In June, House of Fraser chairman Frank Slevin warned that the retail industry was undergoing “fundamental change”.
Accountancy firm KPMG, which oversaw the insolvency process, said the chain had been hit by “mounting pressures” facing the sector, reports the BBC.
So is the British high street really doomed?
Fewer people are visiting shops, and more retail units are standing empty, than since the height of the recession in 2009 - prompting warnings that the high street is in an “unprecedented” and potentially terminal decline.
Data shows that the town centre vacancy rate rose to 9.2% in 2017, with all areas of the UK except Greater London reporting an increase.
Although warm weather and the World Cup resulted in increased sales of drinks, food and electric fans during June and July, the overall narrative is of a slump in 2018, Reuters reports.

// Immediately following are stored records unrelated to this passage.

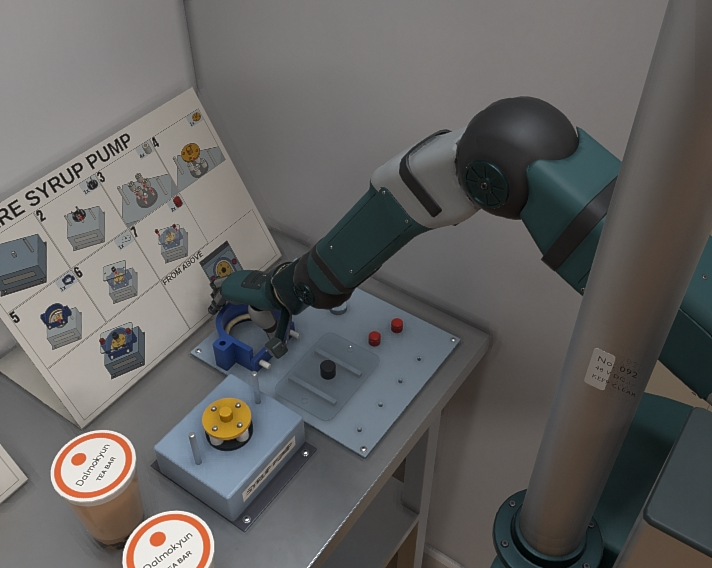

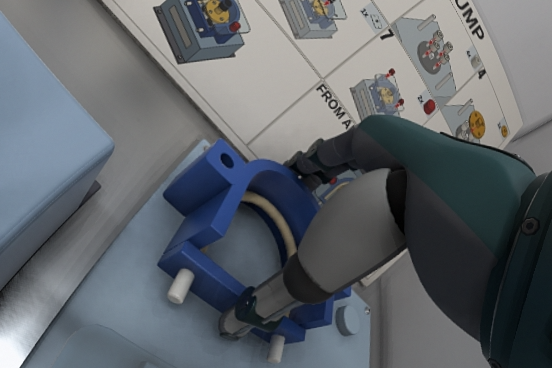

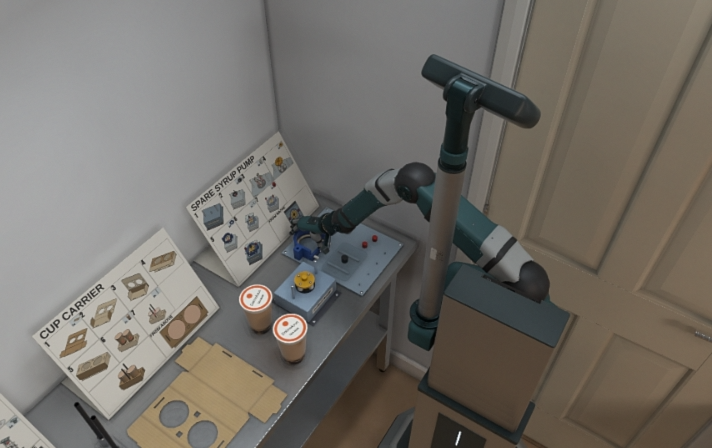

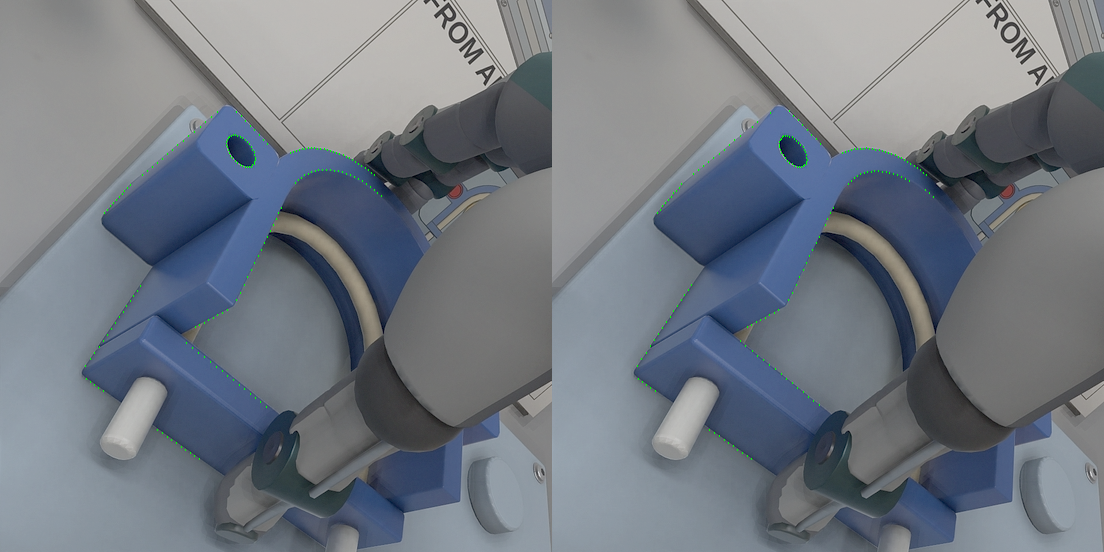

“Last month’s sweltering temperatures kept shoppers focused on eating, drinking and keeping cool. Food sales had their best July in five years, while fans and cooling equipment flew off the shelves,” said Helen Dickinson, chief executive of the British Retail Consortium (BRC). “However, total sales growth slowed as the heat laid bare the underlying weakness in consumer spending.”
The figures make grim reading for a sector already reeling from a wave of store closures, amid what The Guardian describes as a “brutal climate that is putting thousands of retail jobs at risk”.
Toys R Us, Maplin and BHS are just some of the household names to have shut up shop over the past 12 months, and New Look and Carpetright are among the big names resorting to company voluntary arrangements (CVAs), a form of insolvency used to close unprofitable stores.
In March, Mothercare revealed that it had a £80m pensions black hole and was on course to breach the terms of its bank loan. In May, it emerged that the US owner of Poundworld had put the discount retailer up for sale.